Une semaine de mariage, une vie en éclats : Mon histoire belge

— Tu plaisantes, hein ? Dis-moi que tu plaisantes !

Ma voix tremble, mais je ne peux pas m’en empêcher. Je serre la poignée de la porte d’entrée de toutes mes forces, comme si elle pouvait retenir ce qui est en train de s’effondrer. Devant moi, Thomas, mon mari depuis sept jours — sept jours ! — ne lève même pas les yeux de son smartphone. Il fait défiler les notifications, imperturbable.

— Non, Aurélie. Je ne plaisante pas. On a fait une erreur. Mieux vaut s’arrêter là.

Je sens mes jambes flancher. Je m’appuie contre le mur du petit appartement que nous avons loué à Namur, rue des Carmes. Les cartons du déménagement sont encore là, ouverts, les souvenirs de notre mariage à peine rangés. Je regarde la table où repose mon bouquet de roses séchées, celui que j’ai tenu il y a tout juste une semaine à la sortie de l’église Saint-Loup. Il me semblait alors le plus beau du monde. Aujourd’hui, il n’est plus qu’un tas de pétales fanés.

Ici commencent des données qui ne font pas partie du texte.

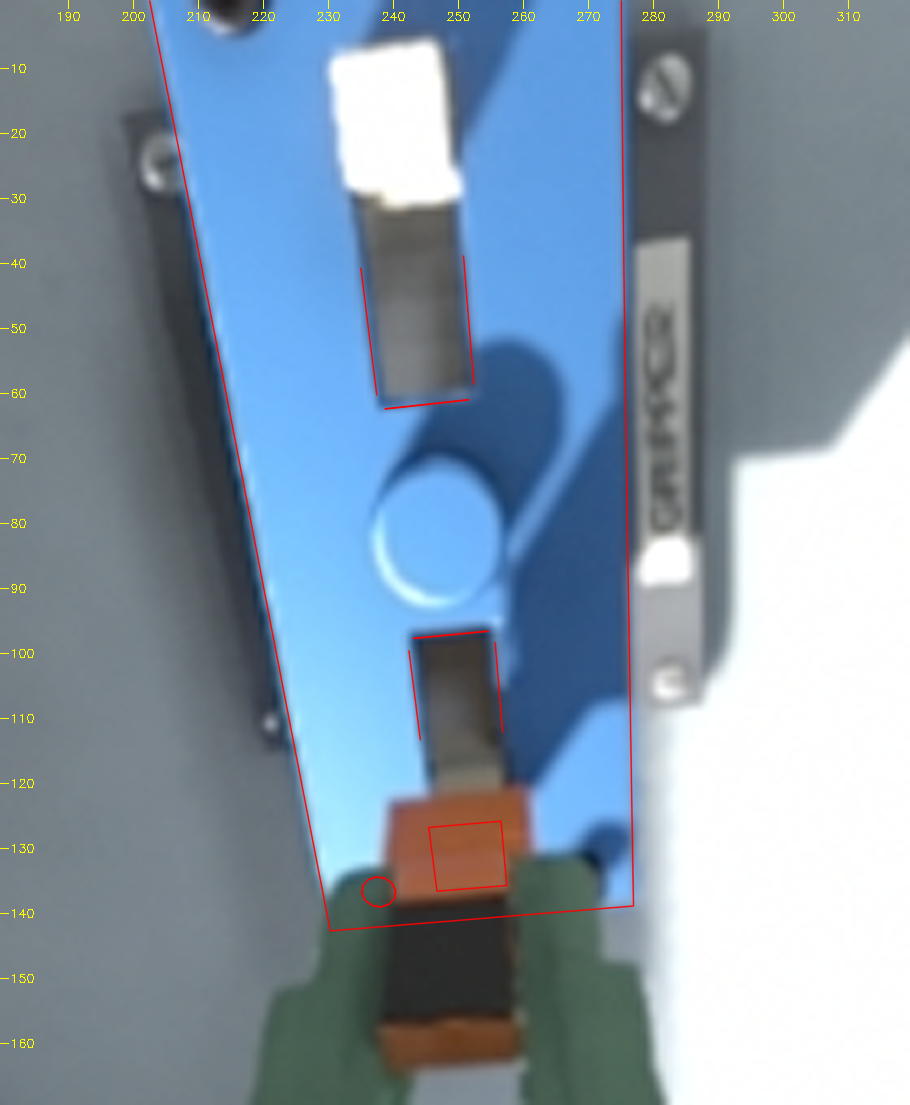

— Mais… pourquoi ? On s’aime, non ?

Thomas soupire, enfin il me regarde. Ses yeux sont fatigués, absents.

— On croyait s’aimer. Mais c’était juste… l’habitude, la pression des familles. Tu sais très bien que ta mère et la mienne n’attendaient que ça.

Je sens la colère monter. Oui, nos familles ont poussé, insisté. Ma mère, Françoise, n’a jamais caché son envie de me voir mariée avant mes trente ans. Elle répétait sans cesse : « En Belgique, une femme seule, c’est triste. » Et la mère de Thomas, Bernadette, voulait absolument un grand mariage à la wallonne, avec toute la famille réunie dans la salle communale de Floreffe.

Mais je croyais que nous étions plus forts que ça.

Je me revois, il y a deux semaines à peine, dans la cuisine de mes parents à Gembloux. Mon père ouvrait une bouteille de Chimay pour fêter nos fiançailles. Ma sœur Julie riait en me lançant : « Enfin ! On va pouvoir organiser un vrai mariage belge ! »

Et maintenant ? Maintenant je suis seule dans cet appartement trop grand pour une seule personne.

— Tu vas où ?

Thomas attrape son sac à dos posé près du canapé.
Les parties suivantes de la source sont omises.